Although Liaquat was nominated by Jinnah as General Secretary of the All India Muslim League and member of the Parliamentary Board, he did not contest the crucial 1937 election on a Muslim League ticket, which was resented by a number of Muslim Leaguers. For example M.A.H. Ispahani wrote to Jinnah on 22 November 1937, ‘… he (Liaquat) is guilty of the same offence as the Nawab of Chattari and Sir Muhammad Yousuf. By his attitude on the eve of last election, Nawabzada Liaquat Ali Khan has forfeited the confidence of the staunch Muslim Leaguers, and I am sure the only one who feels that the proper treatment for this gentleman is either dismissal from the Party or the demanding of an unqualified apology for his past attitude’. His election as secretary of All India Muslim League again became an issue at the twenty-ninth session of the All India Muslim League in April 1942 in Allahabad. As Liaquat did not think that he could win against my father, he told Jinnah that he would not stand for the secretaryship of the All India Muslim League. Chaudhri Khaliquzzaman told me that Jinnah once again intervened on behalf of Liaquat and told him to ask my father if he was prepared to give up his law practice in Allahabad and shift to Delhi. And the Quaid-i-Azam wrote to Begum Liaquat Ali Khan that if she cared for her husband’s career then she should take care of him.

In America they write about the political mistakes and human frailties of their founding fathers, Washington and Jefferson, including their illegitimate relations with black women without ever thinking that it could in any way affect their contribution to American independence and establishment. Why do we have to believe that if we discuss the political mistakes and human frailities of our founding fathers it will in any way affect their contribution in creation and establishment of Pakistan? In fact there is a great deal to be learned from their mistakes. It is a pity that those of us who had first hand knowledge of their frailities and blunders have never told the full story.

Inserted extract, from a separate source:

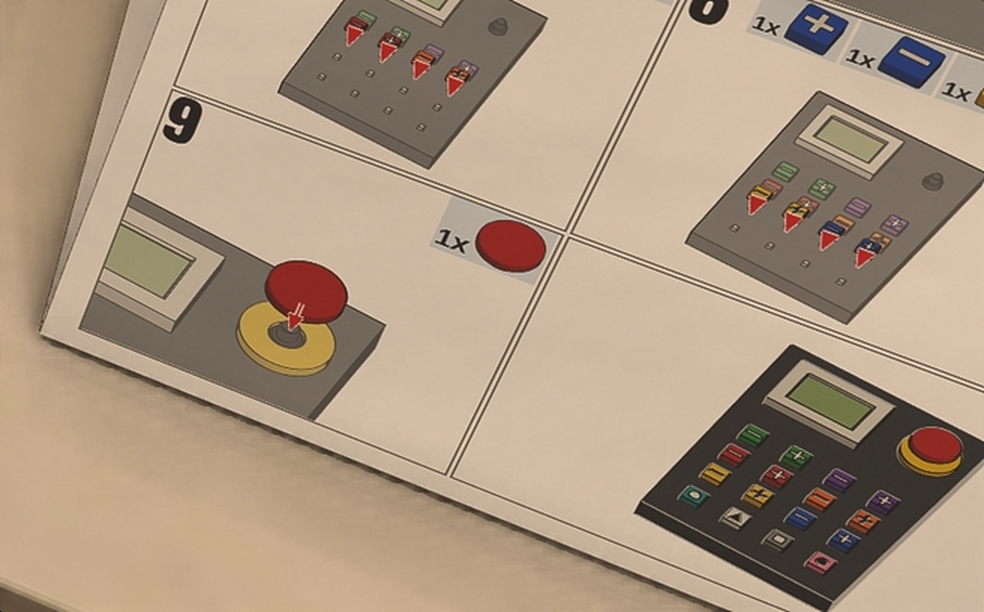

When I questioned Mirza Abul Hasan Ispahani about the deliberate misstatement in his book on the Quaid-i-Azam, he said, ‘What could I do? After all he was our leader’. Begum Shaista Ikramullah wrote about how she met the Quaid and his sister in Delhi in her book, From Purdah to Parliament (1963), with her uncle, but failed to mention how badly her favourite cousin, Suhrawardy, was treated by the two Quaids. When I pointed this out to her she could only say that her husband was in the service of the government. However, over two decades after the death of her husband, and three decades after the death of the two Quaids, and now styled as Begum Shaista Suhrawardy Ikramullah, she wrote a biography of Huseyn Shaheed Suhrawardy (1991), and mentioned the treatment meted out to him without mentioning the role of the two Quaids. Such was the mindset of people who could have told the truth about our freedom movement. There was only Yusuf Haroon who was prepared to say that if he had another life he would support Lari against Jinnah every time, but was told by Jamal Mian (1919-2012) not to speak in public about it. When Jamal Mian came to my house with Begum Ikramullah he gave the same advice to me, although he was full of praise for my father for his guidance to him in the assembly.

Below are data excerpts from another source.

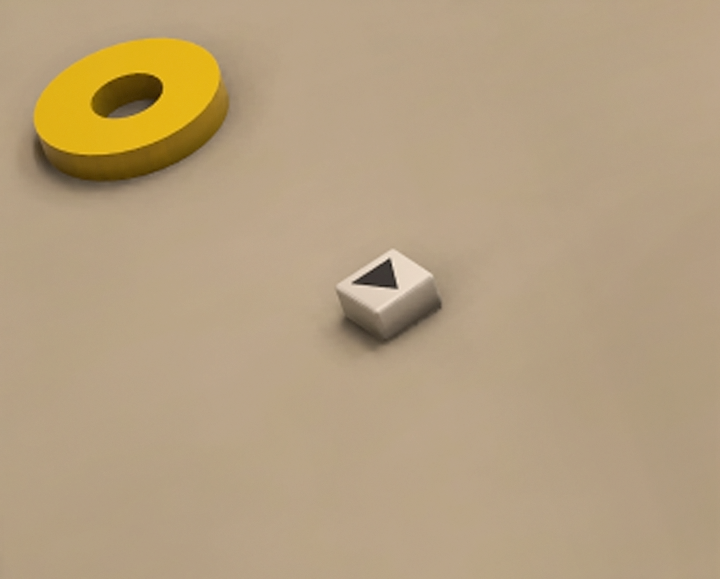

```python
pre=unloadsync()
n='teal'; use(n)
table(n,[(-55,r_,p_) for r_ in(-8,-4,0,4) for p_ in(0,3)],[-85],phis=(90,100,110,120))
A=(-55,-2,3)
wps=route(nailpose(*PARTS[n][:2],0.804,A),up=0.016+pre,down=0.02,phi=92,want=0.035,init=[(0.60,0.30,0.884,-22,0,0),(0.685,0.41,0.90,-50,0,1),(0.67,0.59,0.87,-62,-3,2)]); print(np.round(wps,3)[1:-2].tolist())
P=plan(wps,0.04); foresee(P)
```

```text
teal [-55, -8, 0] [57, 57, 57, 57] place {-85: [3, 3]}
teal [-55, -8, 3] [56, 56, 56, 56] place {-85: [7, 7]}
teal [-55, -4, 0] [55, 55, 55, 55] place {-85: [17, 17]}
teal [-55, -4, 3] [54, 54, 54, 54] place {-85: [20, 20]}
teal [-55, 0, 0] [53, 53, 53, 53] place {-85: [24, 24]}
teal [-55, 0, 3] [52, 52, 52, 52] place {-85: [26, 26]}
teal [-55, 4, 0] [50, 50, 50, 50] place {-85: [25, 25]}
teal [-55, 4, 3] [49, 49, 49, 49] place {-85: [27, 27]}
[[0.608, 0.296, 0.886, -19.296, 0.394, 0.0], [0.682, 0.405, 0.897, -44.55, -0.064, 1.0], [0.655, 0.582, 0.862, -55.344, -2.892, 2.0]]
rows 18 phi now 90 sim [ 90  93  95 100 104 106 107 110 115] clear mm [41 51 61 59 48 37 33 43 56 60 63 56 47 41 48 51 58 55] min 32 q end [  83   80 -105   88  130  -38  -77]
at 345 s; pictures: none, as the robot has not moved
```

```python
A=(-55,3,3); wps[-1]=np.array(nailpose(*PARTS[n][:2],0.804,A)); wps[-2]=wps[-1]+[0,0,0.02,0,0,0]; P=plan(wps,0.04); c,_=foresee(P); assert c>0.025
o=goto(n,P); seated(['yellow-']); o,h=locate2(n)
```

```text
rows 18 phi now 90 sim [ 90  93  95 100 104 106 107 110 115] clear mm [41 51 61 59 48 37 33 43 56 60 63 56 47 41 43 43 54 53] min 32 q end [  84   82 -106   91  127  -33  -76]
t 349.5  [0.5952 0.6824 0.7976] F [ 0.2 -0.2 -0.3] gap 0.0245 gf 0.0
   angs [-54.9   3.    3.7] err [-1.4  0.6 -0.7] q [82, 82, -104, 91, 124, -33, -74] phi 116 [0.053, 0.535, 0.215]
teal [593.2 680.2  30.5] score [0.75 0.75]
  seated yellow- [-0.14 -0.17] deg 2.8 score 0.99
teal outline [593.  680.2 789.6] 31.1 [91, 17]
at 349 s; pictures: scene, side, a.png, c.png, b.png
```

As Secretary of the U.P. Muslim League Parliamentary Board, my father wrote to the Quaid on 5th July 1946 that he should choose professionals and commoners with progressive views instead of feudals and reactionaries who had no knowledge of the Constitutional law, to the Constituent Assemblies of India and Pakistan, which had been given the task of preparing the constitution of the two countries. Although the U.P. Muslim League endorsed my father’s views and submitted the names to represent the U.P. (Dawn 6th July 1946, page 6, column 4), the Quaid-i-Azam selected feudals and maulvi who had no legal background to represent the U.P. although the Muslim League required legal experts to help draft the constitution of the two new states.

My father became leader of the opposition in the U.P. Assembly and created a coalition of opposition parties in the Indian Constituent Assembly after the Quaid-i-Azam left for Pakistan. He also took lead in the abolition of feudalism in India as member of the Abolition of Zamindari Committee. And as a member of the Indian Constituent Assembly he took part in drafting the Indian constitution, and demanded that Urdu should be declared the official language, but the ruling Congress Party refused.

Abul Kalam Azad who was one of the longest lasting presidents of the Congress during the second world war and education minister of India at that time, convened a conference of Muslim organisations including the Muslim League and asked them to join the Congress. Some members of the Muslim League attended the meeting and a few also crossed over to the Congress.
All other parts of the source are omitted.